Le journal de Macron

Un nouveau journal écrit va voir le jour en novembre. On pourrait s’en féliciter, mais on n’en fera rien.

Son titre n’a pas été choisi au hasard, Franc-Tireur était le nom d’un réseau de Résistance, devenu un quotidien à la Libération. La présentation de ce qui sera un hebdomadaire ne laisse pas plus de place au hasard.

Le Monde nous apprend que le projet est soutenu par l’oligarque tchèque Daniel Kretinsky (d’où vient l’argent ?) et que la direction sera assurée par l’ineffable Christophe Barbier.

Ce dernier prétend que Franc-Tireur sera « un libelle, un manifeste » proposant « un armement intellectuel, journalistique, pour lutter contre la progression de l’obscurantisme ».

On apprend aussi que Caroline Fourest sera la conseillère éditoriale et que l’ex-secrétaire général de FO, Jean-Claude Mailly, l’économiste Philippe Aghion et l’écrivain Abnousse Shalmani signeront des chroniques.

L’éditorialiste a écharpe rouge (été comme hiver) veut faire de Franc-Tireur un journal « anti-Zemmour, anti-extrême droite, anti-extrême gauche, anti-vax, anti-complotistes, anti-cancel culture, … » Autrement un journal de campagne pour Emmanuel Macron.

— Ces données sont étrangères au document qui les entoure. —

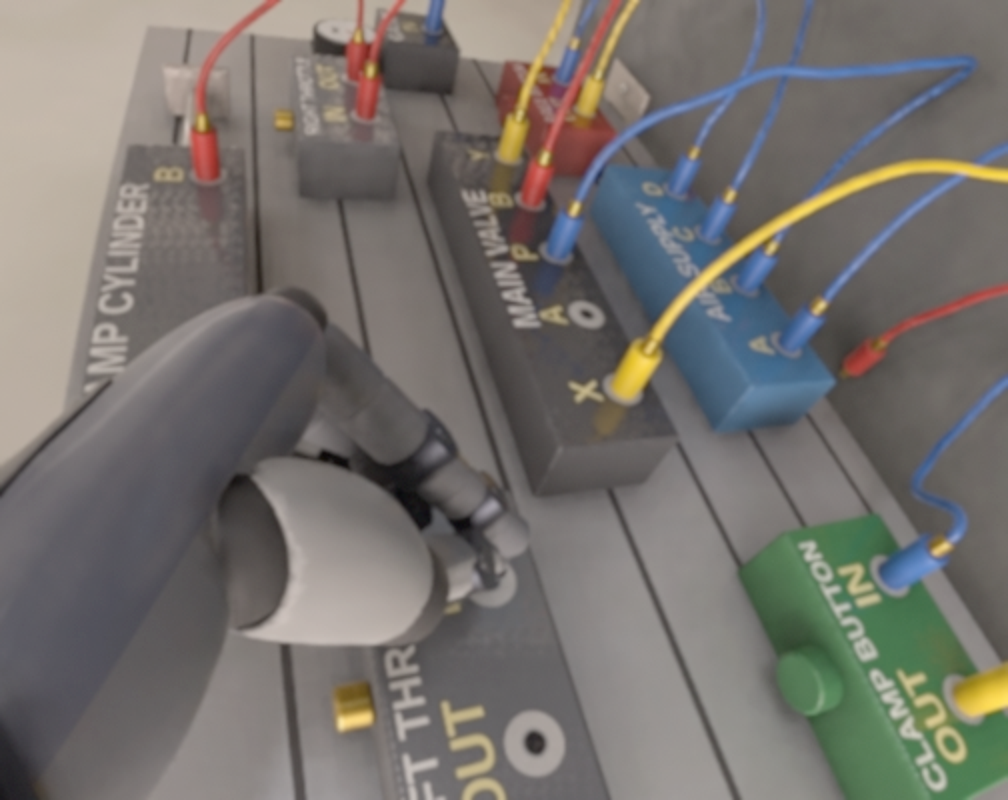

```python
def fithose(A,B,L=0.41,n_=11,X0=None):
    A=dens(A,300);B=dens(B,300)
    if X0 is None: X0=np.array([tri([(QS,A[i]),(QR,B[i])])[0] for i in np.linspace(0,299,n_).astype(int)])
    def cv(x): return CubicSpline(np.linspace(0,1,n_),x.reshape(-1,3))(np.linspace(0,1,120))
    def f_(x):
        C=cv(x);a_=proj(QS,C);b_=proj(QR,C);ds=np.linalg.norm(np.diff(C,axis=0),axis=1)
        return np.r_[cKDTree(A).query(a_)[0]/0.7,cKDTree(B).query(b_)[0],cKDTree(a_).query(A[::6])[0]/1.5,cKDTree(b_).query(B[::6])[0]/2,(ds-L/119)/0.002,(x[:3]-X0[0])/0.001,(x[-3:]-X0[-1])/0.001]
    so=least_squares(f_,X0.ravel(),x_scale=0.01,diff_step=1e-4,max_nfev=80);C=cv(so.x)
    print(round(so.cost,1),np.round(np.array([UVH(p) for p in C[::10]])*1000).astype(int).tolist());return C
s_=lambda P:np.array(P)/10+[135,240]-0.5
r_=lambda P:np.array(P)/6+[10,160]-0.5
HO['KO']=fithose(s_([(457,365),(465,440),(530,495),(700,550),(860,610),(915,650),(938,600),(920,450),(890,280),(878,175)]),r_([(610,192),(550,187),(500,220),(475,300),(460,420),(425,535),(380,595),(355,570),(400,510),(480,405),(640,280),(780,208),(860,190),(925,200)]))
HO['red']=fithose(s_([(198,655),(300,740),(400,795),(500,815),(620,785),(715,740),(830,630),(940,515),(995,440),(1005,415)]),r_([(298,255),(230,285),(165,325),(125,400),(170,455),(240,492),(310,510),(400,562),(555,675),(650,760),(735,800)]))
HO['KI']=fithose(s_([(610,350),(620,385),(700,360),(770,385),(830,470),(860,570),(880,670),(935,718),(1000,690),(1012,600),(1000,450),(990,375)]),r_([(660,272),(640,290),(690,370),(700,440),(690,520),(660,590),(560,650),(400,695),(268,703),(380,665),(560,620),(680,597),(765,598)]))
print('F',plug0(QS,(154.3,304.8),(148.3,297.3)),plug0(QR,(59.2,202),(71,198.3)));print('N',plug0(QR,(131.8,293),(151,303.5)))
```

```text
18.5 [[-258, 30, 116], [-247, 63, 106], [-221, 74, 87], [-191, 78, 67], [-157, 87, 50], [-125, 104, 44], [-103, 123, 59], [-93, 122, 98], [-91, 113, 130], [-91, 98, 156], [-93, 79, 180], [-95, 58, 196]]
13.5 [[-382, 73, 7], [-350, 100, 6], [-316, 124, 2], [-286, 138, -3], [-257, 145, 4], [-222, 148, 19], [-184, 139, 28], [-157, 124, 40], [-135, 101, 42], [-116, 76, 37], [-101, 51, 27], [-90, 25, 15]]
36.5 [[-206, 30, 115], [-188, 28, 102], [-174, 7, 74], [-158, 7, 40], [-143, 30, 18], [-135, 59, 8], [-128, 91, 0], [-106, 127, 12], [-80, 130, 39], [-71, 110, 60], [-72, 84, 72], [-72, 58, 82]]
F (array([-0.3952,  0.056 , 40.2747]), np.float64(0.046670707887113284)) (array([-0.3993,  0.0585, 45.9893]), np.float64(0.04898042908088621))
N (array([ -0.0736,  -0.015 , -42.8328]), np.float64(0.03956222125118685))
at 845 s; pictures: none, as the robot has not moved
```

Mais ça, il ne l’avouera pas. En revanche, on a compris et on ne félicite pas les promoteurs du projet de taire leur réelle ambition de sauver le soldat Macron, mal en point.

On ne prédit pas un long avenir à ce titre.

La faute politique

Jean-Luc Mélenchon a accepté d’affronter Eric Zemmour sur BFMTV. Quelle faute politique ! On ne débat avec Zemmour, qui véhicule les thèses racistes et le fantasme du grand remplacement, attise les peurs vis-à-vis des exilés et des jeunes en affichant un mépris sans limite pour les pauvres. On dénonce ses propos et on dénonce les complaisances dont il bénéficie dans les médias.

Zemmour a été condamné pour ses propos à plusieurs reprises ; il est un délinquant dangereux et il n’est qu’une créature dont se délectent les médias accaparés par les milliardaires comme Bolloré pour faire de l’audience et faire prospérer les thèses les plus abjectes. Son exposition est sans limite, toujours bienveillante.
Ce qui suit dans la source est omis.